When the Big 12 Conference announced in mid-October it would not be expanding from its present 10 teams, the American moved ahead with a campaign to insert itself into the same conversation piece with the ACC, Big 10, Big 12, SEC and Pac-12. The American’s teams have been wearing “P6” stickers on the back of their helmets.
During the active Big 12 expansion phase, nearly every American school inquired and made pitches to the Texas-based conference. East Carolina was among them and did not make the cut of finalists.
Now with his league seemingly intact, Aresco, who oversaw the old Big East’s transition into the American, has resumed pounding the pavement. The highest-rated conference champion among the American and the Mountain West, MAC, Sun Belt and Conference USA in the final College Football Playoff rankings gets a guaranteed berth to a big-money bowl game.
Already, the American’s teams have performed on the big stage. UCF beat Baylor to win the 2014 Fiesta Bowl in the final year of the Bowl Championship Series system, while Houston took down Florida State in the 2015 Peach Bowl. There was more pep in Aresco’s step Saturday thanks to Houston’s 36-10 blitzing of then-No. 3 Louisville. Already, the Cougars have defeated Oklahoma, which is closing in on the Big 12 regular-season title. Despite that, Houston cannot win its own division of the American.
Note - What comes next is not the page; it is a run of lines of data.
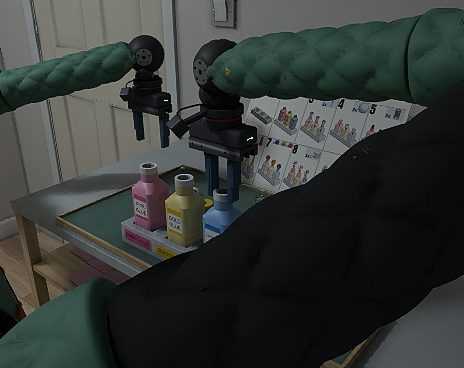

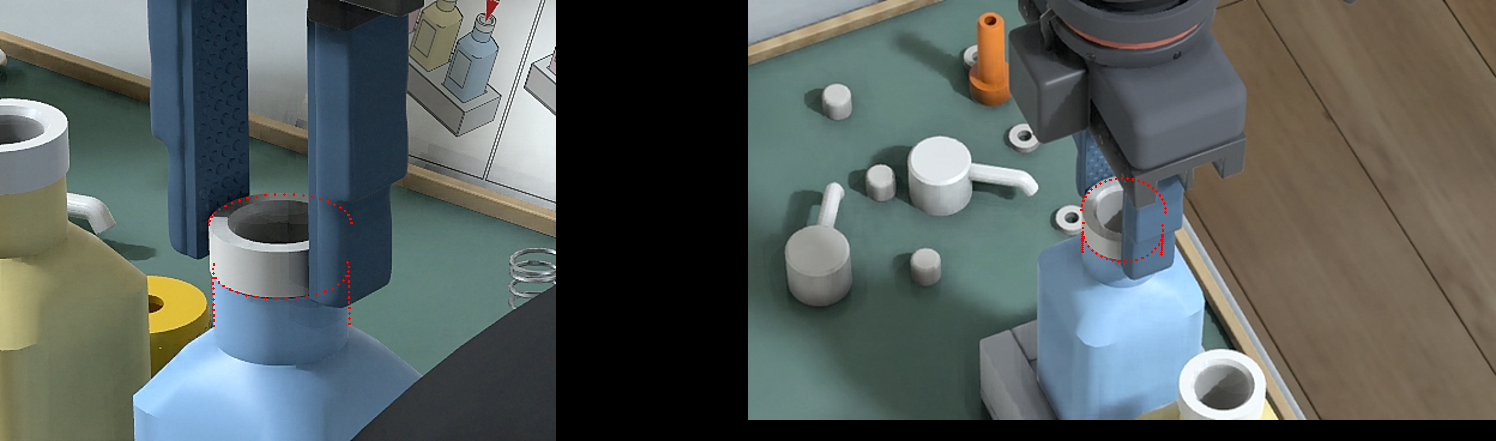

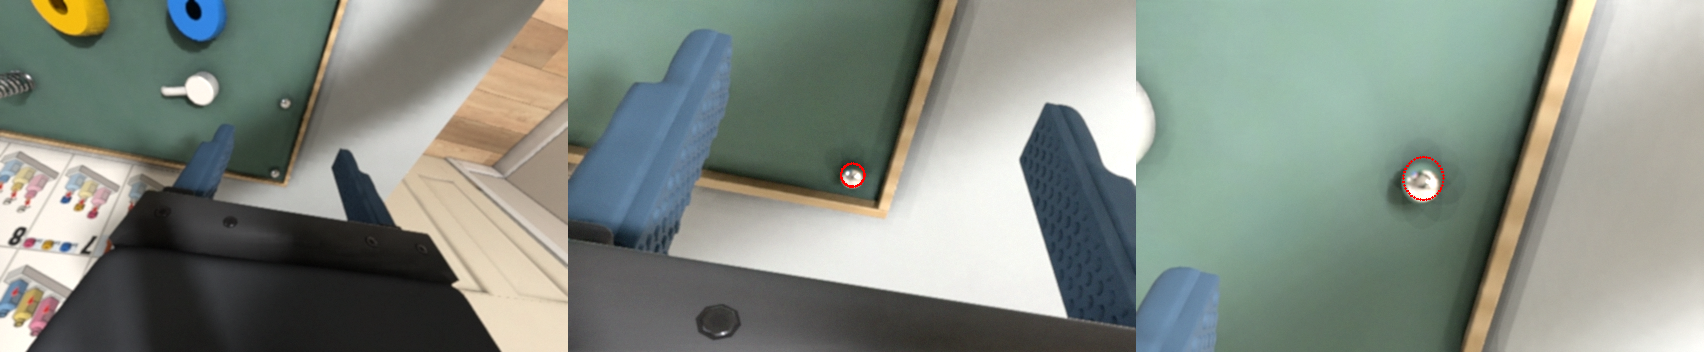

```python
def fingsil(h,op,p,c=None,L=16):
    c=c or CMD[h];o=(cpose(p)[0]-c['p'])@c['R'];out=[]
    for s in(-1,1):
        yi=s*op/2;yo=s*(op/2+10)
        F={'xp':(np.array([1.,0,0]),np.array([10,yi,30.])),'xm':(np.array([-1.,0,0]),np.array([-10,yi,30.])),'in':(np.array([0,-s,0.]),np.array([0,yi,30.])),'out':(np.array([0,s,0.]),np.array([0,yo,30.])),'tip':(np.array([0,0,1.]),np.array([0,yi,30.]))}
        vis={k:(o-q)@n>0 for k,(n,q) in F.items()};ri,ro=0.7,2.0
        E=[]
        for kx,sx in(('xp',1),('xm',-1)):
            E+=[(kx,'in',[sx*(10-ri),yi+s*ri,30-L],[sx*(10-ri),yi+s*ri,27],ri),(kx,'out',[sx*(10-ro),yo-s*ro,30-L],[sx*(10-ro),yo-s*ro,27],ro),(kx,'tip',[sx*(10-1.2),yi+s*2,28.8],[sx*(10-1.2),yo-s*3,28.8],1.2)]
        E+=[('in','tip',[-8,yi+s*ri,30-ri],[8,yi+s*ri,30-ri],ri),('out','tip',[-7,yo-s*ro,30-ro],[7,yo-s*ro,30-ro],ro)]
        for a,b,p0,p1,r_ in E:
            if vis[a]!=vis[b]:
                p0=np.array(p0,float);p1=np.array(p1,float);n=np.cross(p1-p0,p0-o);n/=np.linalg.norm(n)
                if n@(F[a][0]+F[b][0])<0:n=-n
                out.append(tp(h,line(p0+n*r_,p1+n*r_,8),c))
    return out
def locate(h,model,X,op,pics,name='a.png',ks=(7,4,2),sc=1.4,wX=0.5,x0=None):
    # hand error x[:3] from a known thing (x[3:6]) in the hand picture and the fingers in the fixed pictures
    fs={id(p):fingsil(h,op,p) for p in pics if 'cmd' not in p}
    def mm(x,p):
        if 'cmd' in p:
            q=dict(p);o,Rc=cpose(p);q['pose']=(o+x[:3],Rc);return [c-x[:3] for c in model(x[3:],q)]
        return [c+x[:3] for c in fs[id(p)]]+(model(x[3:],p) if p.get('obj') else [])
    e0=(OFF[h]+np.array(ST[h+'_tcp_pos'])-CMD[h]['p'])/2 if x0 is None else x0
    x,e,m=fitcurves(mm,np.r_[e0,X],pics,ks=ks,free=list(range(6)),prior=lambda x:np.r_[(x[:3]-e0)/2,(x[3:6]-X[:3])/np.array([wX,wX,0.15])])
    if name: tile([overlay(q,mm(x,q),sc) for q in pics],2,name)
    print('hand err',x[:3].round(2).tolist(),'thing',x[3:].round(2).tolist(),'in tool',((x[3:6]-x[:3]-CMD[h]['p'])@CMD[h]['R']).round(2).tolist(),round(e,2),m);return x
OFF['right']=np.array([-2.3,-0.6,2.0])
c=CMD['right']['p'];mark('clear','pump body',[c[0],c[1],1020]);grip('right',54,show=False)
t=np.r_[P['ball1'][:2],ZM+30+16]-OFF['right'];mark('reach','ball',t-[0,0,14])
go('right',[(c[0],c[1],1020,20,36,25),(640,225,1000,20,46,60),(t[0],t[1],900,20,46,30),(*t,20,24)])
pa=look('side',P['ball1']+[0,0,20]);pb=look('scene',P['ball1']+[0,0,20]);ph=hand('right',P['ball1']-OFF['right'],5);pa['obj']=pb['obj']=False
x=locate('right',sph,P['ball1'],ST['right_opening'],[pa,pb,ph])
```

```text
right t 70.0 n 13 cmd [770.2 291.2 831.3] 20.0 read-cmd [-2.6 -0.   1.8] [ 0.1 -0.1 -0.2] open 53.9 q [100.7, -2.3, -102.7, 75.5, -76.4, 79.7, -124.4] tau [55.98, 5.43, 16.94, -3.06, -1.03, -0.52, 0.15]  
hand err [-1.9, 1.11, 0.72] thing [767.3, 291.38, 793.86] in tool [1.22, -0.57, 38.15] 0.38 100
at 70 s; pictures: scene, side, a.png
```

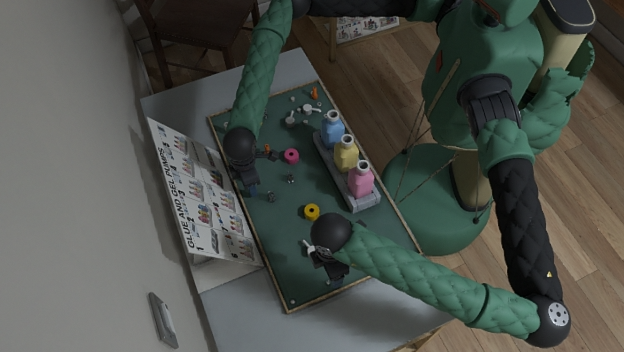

“I won’t say it if it wasn’t true,” Aresco maintained. “If we weren’t doing this, then I wouldn’t say it because you have to have credibility. The truth is, look at what we’ve done.”
Soon, the topic of television renegotiations will resume for Aresco and the American. It will be a critical step for the league, which is dwarfed in revenue by the Power 5 conferences. That likely won’t change with a new deal, but it does represent an opportunity to have more money infused into the league’s coffers. The current deal with primary partner ESPN runs through 2019-20.
ESPN reported Friday that the streaming audience for Houston-Louisville was the highest ever for a Thursday night broadcast.
“It’s important to identify competitors, but also to have a close relationship with our TV partner, ESPN,” Aresco said. “They’re good guys. I keep telling our schools, it’s more important, I think, to build value. Keep building the value. We had 19 games last year with a million or more viewers. By the way, that Thursday game (Houston-Louisville) was the highest-rated Thursday of the year. If you keep doing things like that, others will notice. You’ll be viewed as a P6, TV value will go higher and then it’s a question of seeing what the competition (does). Then, ESPN will react if they don’t want to lose us. So, that’s the dynamic that’s going to have to be in play.”